Conquering the Pacific

At just 11 feet, Seasats’ uncrewed Lightfish is conquering 7,000+ miles of unforgiving Pacific waters, pushing modern nautical operations to new limits. Already having sailed over 2,500 miles in 10 weeks to the shores of Honolulu, Lightfish Hull 36 is set to continue its lone voyage across the Pacific in what truly is a monumental feat of mechanical endurance and engineering capability. Broadcasting live with DeepWater Exploration’s exploreHD cameras and advanced sensors from a selection of 35+ payloads, the Lightfish is able to transmit real-time data throughout multi-month missions, displaying the potential of solar-driven autonomy in vast, unpredictable waters. As Hull 36 nears Japan, it ushers in an era where the ocean no longer relies on captains, but rather cutting-edge technology.

Engineering Autonomy: The Lightfish Story

Though now West Coast-based, Seasats traces its roots to Rhode Island, known as the “sailing capital of the world” for its maritime history. Amid the salty air, childhood friends Mike Flanigan, Max Kramers, and Dylan Rodriguez — all future engineers with a passion for sailing — joked about the idea of sending a “message in a bottle” across the Atlantic to Spain. What initially seemed like a far-fetched idea quickly gained lots of support, and in 2013 the team developed their first prototype vessel, the SCOUT.

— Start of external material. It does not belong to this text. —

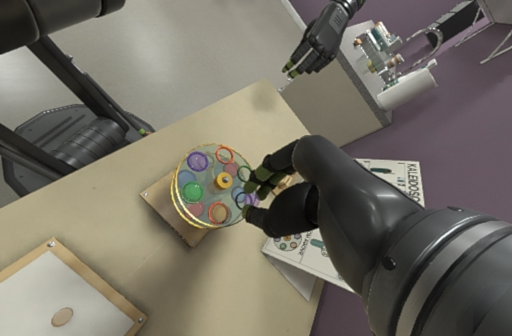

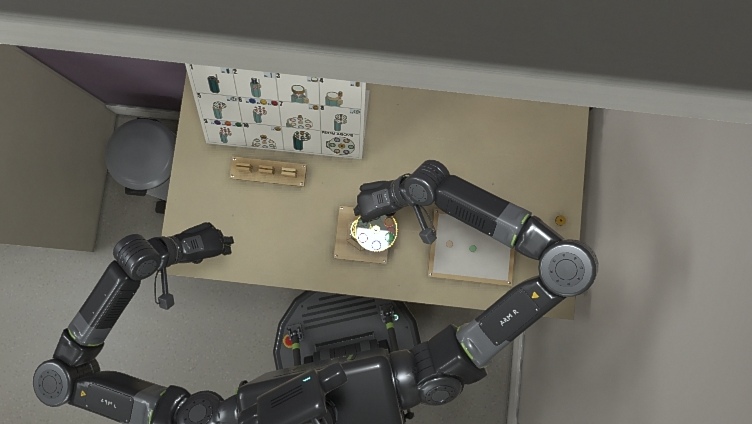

The prototype went on to set a record for distance traveled by an uncrewed vessel, but unfortunately never reached Spain, going offline after 1,300 miles (incidentally, very close to where the Titanic sank). Even then, the story gained media attention, revealing rising demand for uncrewed vessels among researchers and maritime industries. 

Nearly a decade later, Seasats was founded in San Diego, a thriving hub of naval innovation with Pacific access. The core mission remained the same: automating ocean operations beyond human limits.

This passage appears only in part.